Memorial photography, that is.
This is easily one of the largest collections of memorial photographs I've ever seen online.
Memorial photography... photographing the deceased in their coffins or on their deathbeads as a final portrait of sorts.... was actually a fairly mainstream practice in America and some parts of Europe in the 19th and early 20th centuries. (But despite what the movie The Others may have intimated, it never really caught on in Britain.)
A lot of the subjects of memorial photography were children. Cameras weren't always the commonplace family possession that they are now, and having oneself photographed was considered a special occasion. However, child mortality was much higher a hundred years ago, especially in infancy. Many never made it to see their first formal family portrait. Memorial photography was, in a way, necessary to preserve the reality of their short lives; years into the future, a photograph might be the only evidence that the child had existed at all. In other words, it wasn't considered morbid, but a legitmate expression of grief and an attempt to ease the finality of the loss.
Paul's collection is especially well-stocked with the corpses of infants and kids, trussed up in frills and bows and bonnets and posed on couches or in permabulators. One exqusitely creepy photo features a pair of children standing rigidly by the corpse of their recently expired sibling. I guess mom and dad wanted one last picture of the kids all together. Not to be outdone, other bereaved parents insisted on photographing their dead children with open eyes, and some quick thinkers managed to beat the clock by several days, commissioning "Dying in His Mother's Arms" portraits when the child's death became utterly inevitable. Gotta wonder if the kids invovled were lucid enough to figure out what was happening.

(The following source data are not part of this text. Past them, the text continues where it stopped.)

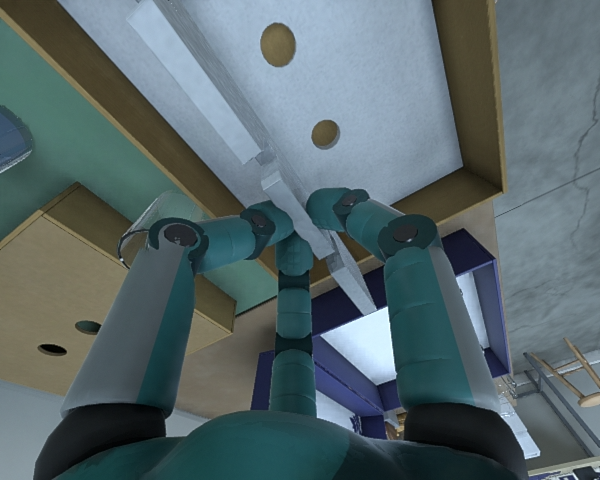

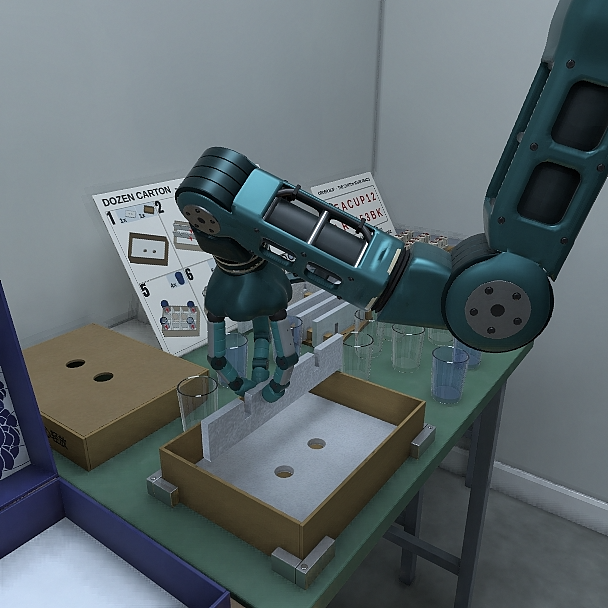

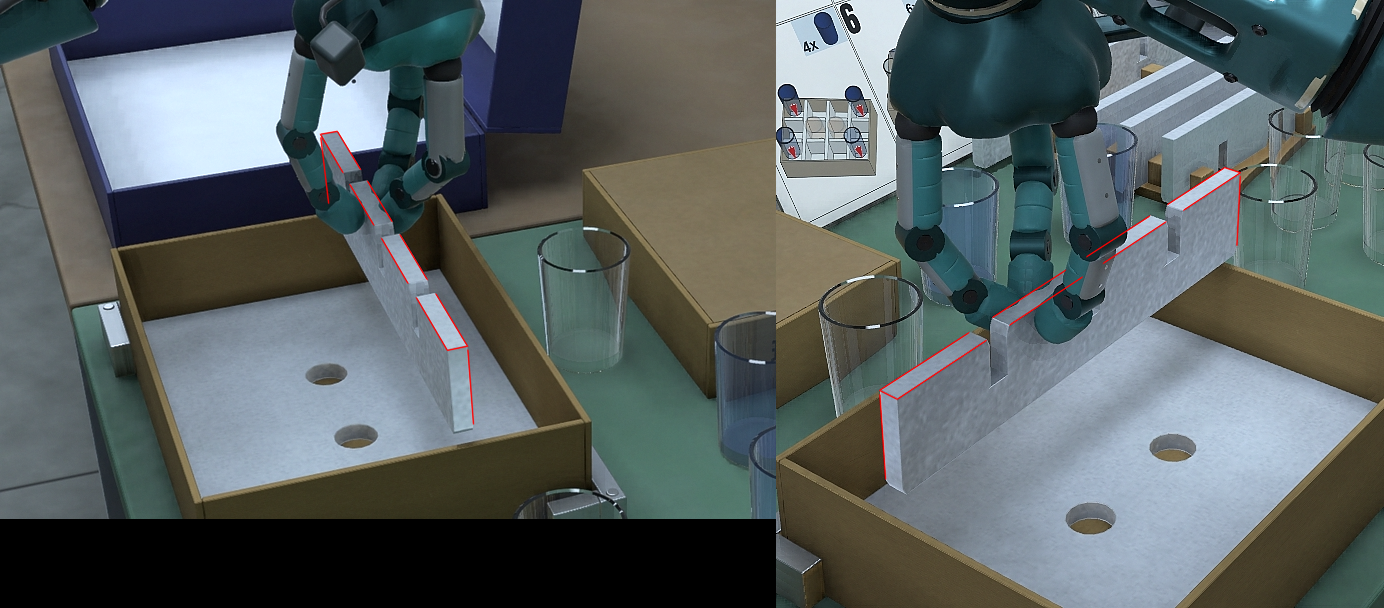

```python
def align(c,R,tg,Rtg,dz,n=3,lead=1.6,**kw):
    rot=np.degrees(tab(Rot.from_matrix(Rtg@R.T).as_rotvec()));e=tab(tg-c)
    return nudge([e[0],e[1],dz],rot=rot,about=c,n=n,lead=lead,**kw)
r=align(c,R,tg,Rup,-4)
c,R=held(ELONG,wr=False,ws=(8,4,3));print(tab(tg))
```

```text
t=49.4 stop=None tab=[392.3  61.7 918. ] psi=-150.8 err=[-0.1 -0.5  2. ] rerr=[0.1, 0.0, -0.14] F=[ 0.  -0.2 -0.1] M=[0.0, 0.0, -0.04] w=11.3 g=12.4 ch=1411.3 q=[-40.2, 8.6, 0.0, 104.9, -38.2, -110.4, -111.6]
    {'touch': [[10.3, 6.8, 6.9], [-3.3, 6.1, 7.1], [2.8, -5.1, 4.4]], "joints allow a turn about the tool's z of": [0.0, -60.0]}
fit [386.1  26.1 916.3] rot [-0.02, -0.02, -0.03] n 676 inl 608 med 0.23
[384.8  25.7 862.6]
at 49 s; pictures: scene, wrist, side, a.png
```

Memorial photography fell out of fashion when tragic and premature deaths became more preventable with the advancement of modern medicine, vaccines, pediatrics, hygiene, and a general improvement in the sciences of health and longevity. Modern people, much less familiar and comfortable with death and dying, tend to regard these photographs as pretty gruesome. That was never their intention. They're well and truly a reflection of their times, and that's exactly what makes them so damn interesting.